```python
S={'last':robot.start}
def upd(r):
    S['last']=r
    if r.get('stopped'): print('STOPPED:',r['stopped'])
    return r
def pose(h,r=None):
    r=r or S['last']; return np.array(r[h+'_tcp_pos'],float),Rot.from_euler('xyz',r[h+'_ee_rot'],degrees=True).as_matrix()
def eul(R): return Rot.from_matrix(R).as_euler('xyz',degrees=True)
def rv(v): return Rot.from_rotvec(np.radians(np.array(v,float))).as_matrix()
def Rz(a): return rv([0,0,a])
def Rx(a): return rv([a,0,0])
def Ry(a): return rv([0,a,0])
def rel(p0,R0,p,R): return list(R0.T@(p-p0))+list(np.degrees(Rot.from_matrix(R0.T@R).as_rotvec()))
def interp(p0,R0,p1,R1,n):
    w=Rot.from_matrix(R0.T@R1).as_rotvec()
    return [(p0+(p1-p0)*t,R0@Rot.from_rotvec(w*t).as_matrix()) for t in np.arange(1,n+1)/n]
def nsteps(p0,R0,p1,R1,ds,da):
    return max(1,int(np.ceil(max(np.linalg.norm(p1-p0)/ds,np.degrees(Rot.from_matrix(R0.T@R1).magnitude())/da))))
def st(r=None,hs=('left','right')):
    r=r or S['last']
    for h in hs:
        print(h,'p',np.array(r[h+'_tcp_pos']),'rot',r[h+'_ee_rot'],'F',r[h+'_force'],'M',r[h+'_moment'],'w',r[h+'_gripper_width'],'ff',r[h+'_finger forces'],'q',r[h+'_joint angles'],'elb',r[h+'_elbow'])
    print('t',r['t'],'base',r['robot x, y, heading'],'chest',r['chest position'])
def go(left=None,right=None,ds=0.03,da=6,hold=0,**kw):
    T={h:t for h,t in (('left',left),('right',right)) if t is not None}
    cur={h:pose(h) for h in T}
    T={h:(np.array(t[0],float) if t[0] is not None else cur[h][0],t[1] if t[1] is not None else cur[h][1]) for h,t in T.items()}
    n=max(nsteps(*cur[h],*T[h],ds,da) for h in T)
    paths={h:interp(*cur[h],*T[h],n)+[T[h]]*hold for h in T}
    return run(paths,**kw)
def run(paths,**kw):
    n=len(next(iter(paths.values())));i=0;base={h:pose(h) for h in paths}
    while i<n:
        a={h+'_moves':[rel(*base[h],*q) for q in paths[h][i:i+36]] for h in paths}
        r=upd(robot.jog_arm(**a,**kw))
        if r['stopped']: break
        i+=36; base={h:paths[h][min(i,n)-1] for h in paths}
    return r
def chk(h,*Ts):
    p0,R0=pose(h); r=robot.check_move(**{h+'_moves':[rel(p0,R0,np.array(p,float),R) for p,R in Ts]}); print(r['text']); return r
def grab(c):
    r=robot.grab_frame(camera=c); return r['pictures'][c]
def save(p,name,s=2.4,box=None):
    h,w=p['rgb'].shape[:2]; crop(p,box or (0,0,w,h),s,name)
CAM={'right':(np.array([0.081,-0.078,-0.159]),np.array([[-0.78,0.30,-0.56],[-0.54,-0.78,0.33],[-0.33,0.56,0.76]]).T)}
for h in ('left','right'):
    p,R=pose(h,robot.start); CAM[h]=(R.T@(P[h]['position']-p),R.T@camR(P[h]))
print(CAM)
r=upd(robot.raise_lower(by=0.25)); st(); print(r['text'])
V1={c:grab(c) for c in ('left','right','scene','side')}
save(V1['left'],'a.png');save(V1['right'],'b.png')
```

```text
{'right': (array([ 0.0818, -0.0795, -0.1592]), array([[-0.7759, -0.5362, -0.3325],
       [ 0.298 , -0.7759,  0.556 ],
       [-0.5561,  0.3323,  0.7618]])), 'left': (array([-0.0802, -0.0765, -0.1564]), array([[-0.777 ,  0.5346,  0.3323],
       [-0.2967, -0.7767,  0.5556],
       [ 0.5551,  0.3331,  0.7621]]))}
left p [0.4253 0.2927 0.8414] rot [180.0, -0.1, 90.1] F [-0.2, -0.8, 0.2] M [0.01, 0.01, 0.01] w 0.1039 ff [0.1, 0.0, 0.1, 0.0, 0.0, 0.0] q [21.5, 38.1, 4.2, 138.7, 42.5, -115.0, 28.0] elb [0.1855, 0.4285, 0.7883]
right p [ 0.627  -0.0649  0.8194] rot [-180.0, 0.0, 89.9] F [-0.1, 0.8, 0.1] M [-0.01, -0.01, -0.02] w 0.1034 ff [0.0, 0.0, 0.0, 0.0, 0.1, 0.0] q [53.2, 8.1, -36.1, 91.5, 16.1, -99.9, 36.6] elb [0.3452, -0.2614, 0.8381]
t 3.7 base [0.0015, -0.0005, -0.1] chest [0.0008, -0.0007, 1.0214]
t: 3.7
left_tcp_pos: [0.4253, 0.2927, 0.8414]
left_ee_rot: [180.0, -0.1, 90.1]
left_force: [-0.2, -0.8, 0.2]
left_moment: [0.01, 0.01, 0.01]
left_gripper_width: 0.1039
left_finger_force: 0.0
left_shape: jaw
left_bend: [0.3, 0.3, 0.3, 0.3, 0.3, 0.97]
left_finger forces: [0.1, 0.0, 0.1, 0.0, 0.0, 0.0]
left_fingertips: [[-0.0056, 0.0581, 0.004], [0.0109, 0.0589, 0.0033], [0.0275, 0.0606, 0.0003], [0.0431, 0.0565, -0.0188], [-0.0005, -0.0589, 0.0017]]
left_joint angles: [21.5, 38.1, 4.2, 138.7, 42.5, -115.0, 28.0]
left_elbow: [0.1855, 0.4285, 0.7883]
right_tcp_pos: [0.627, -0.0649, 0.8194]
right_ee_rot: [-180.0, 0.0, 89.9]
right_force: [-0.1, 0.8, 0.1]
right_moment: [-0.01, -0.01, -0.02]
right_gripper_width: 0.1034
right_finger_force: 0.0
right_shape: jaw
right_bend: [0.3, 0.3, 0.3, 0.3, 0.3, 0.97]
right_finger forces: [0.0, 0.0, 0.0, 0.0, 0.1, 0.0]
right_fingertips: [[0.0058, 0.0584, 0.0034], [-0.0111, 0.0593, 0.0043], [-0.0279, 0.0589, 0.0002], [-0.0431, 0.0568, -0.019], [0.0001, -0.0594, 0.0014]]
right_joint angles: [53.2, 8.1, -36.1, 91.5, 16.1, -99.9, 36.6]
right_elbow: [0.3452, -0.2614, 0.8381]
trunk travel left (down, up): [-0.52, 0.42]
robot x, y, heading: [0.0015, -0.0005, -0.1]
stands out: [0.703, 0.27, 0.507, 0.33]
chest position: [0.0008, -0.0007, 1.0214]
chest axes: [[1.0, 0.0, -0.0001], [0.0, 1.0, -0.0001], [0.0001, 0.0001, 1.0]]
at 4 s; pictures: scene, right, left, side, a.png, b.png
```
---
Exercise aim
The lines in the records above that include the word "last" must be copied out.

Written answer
S={'last':robot.start}
    S['last']=r
    r=r or S['last']; return np.array(r[h+'_tcp_pos'],float),Rot.from_euler('xyz',r[h+'_ee_rot'],degrees=True).as_matrix()
    r=r or S['last']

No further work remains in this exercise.